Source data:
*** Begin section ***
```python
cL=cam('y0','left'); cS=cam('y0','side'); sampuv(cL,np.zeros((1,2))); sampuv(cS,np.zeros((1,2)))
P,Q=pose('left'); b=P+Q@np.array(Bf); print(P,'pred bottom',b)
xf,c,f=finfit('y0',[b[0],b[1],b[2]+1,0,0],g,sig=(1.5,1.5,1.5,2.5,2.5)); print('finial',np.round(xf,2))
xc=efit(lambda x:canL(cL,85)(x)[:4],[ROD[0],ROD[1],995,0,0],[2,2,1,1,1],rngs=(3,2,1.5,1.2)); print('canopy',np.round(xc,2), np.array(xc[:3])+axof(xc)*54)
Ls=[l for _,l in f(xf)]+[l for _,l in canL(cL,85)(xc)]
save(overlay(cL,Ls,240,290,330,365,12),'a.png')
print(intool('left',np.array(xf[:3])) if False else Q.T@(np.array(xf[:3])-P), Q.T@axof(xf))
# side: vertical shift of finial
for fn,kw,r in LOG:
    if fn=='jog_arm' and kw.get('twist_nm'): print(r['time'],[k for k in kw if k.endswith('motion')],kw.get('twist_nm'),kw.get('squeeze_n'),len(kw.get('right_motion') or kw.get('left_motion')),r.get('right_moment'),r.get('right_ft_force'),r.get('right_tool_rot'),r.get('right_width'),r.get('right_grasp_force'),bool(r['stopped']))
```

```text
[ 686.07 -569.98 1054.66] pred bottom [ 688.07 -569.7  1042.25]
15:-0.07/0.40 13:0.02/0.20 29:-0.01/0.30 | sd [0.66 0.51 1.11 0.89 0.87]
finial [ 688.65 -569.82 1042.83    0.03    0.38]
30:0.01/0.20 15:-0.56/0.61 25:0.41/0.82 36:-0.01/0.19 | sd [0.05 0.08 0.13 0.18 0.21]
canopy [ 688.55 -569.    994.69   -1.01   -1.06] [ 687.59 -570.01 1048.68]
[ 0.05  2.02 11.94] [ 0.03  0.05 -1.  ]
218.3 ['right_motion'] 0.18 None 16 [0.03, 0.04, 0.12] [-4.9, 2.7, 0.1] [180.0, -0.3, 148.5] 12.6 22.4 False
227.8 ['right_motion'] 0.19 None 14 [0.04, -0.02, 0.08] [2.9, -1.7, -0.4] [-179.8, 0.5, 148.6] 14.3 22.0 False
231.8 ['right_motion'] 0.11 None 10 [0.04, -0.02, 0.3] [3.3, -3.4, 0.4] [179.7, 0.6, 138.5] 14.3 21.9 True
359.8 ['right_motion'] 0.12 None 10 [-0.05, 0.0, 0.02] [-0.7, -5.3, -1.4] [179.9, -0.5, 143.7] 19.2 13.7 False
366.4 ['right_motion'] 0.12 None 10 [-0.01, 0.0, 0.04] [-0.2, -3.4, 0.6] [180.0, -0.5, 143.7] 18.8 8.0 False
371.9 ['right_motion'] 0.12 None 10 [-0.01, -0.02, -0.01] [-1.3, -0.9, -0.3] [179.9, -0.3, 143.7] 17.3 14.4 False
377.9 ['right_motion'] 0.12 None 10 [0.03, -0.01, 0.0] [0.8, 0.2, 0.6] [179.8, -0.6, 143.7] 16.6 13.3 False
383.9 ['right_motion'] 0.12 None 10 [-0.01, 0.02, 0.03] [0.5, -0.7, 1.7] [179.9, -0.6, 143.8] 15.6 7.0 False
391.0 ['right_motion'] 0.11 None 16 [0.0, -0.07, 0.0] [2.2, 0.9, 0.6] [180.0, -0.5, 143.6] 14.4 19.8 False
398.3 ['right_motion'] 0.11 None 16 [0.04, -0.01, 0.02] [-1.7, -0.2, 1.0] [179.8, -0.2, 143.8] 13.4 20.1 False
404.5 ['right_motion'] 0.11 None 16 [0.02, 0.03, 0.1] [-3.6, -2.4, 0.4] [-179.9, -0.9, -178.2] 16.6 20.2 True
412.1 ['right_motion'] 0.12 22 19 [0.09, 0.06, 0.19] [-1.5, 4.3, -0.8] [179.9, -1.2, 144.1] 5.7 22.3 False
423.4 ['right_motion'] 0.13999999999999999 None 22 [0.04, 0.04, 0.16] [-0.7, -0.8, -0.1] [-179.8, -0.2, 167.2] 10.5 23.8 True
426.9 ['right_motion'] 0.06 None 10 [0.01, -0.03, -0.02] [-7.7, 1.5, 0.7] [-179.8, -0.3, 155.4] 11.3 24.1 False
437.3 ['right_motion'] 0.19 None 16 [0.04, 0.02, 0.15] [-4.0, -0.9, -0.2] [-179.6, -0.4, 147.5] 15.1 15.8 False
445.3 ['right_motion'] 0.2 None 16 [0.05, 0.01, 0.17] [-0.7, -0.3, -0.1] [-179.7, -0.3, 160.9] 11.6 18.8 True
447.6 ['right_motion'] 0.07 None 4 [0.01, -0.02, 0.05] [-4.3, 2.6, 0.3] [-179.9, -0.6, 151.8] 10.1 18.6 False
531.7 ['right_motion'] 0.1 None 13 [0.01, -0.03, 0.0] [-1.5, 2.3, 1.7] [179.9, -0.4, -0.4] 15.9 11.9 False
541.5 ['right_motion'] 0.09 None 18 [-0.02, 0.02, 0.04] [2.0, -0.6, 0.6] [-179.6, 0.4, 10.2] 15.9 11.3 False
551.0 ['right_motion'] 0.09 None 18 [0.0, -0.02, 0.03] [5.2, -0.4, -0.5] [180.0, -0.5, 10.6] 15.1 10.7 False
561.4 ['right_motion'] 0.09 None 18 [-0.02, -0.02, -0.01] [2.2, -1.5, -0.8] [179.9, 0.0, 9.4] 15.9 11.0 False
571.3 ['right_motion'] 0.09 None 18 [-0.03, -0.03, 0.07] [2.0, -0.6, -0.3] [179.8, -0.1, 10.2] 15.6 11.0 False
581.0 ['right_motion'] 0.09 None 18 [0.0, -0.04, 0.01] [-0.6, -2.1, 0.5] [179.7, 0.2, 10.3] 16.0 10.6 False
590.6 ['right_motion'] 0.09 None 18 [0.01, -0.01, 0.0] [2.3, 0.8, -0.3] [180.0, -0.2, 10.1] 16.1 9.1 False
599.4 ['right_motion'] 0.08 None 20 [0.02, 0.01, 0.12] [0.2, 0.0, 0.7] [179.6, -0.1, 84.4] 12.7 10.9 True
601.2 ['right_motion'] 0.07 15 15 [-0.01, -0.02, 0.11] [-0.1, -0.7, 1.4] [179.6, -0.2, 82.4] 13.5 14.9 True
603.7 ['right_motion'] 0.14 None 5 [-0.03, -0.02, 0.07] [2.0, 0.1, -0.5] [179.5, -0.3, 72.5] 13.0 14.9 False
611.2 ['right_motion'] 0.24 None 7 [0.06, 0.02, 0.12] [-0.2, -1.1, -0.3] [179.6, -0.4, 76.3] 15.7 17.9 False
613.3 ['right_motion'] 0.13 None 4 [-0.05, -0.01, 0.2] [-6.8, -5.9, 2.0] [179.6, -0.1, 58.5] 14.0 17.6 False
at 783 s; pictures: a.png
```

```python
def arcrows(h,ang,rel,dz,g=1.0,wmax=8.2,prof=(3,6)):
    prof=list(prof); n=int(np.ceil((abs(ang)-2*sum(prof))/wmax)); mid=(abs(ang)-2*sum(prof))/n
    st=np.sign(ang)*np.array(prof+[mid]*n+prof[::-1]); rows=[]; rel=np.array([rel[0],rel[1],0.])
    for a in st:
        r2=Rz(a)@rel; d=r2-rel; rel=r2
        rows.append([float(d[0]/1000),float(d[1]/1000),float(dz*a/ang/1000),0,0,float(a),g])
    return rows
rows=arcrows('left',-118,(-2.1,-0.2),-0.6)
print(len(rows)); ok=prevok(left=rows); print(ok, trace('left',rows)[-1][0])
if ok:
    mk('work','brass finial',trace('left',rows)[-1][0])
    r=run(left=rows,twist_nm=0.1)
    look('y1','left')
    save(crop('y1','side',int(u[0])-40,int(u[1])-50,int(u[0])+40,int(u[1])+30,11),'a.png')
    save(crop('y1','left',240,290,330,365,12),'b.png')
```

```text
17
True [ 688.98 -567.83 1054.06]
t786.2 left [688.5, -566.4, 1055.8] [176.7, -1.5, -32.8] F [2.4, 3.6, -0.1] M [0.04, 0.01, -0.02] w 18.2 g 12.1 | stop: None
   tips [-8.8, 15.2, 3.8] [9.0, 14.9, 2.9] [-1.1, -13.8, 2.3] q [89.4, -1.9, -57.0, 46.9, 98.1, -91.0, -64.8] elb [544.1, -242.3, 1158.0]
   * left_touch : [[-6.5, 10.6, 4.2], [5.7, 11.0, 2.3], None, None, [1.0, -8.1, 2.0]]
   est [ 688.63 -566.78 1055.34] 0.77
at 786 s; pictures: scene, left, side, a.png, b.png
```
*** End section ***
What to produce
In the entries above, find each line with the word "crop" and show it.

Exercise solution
    save(crop('y1','side',int(u[0])-40,int(u[1])-50,int(u[0])+40,int(u[1])+30,11),'a.png')
    save(crop('y1','left',240,290,330,365,12),'b.png')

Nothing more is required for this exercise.